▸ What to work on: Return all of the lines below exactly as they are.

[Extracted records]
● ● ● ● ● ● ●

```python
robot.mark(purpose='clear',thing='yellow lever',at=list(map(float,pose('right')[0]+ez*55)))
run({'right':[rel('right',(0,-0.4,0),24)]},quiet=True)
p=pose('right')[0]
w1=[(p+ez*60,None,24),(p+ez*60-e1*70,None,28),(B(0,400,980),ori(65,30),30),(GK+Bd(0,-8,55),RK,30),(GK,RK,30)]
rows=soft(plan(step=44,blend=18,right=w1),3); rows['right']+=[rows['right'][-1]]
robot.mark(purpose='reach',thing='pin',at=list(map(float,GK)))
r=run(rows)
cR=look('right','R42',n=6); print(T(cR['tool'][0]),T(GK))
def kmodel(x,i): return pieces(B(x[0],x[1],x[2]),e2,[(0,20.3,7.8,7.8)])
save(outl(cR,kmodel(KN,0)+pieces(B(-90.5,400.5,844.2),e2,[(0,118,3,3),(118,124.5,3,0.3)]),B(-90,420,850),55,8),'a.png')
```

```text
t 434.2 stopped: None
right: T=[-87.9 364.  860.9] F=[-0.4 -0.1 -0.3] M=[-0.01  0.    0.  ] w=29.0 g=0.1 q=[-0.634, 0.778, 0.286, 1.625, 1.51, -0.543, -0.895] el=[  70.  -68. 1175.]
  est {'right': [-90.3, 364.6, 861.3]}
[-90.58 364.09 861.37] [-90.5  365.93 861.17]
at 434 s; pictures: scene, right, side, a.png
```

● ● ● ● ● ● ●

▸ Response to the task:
```python
robot.mark(purpose='clear',thing='yellow lever',at=list(map(float,pose('right')[0]+ez*55)))
run({'right':[rel('right',(0,-0.4,0),24)]},quiet=True)
p=pose('right')[0]
w1=[(p+ez*60,None,24),(p+ez*60-e1*70,None,28),(B(0,400,980),ori(65,30),30),(GK+Bd(0,-8,55),RK,30),(GK,RK,30)]
rows=soft(plan(step=44,blend=18,right=w1),3); rows['right']+=[rows['right'][-1]]
robot.mark(purpose='reach',thing='pin',at=list(map(float,GK)))
r=run(rows)
cR=look('right','R42',n=6); print(T(cR['tool'][0]),T(GK))
def kmodel(x,i): return pieces(B(x[0],x[1],x[2]),e2,[(0,20.3,7.8,7.8)])
save(outl(cR,kmodel(KN,0)+pieces(B(-90.5,400.5,844.2),e2,[(0,118,3,3),(118,124.5,3,0.3)]),B(-90,420,850),55,8),'a.png')
```

```text
t 434.2 stopped: None
right: T=[-87.9 364.  860.9] F=[-0.4 -0.1 -0.3] M=[-0.01  0.    0.  ] w=29.0 g=0.1 q=[-0.634, 0.778, 0.286, 1.625, 1.51, -0.543, -0.895] el=[  70.  -68. 1175.]
  est {'right': [-90.3, 364.6, 861.3]}
[-90.58 364.09 861.37] [-90.5  365.93 861.17]
at 434 s; pictures: scene, right, side, a.png
```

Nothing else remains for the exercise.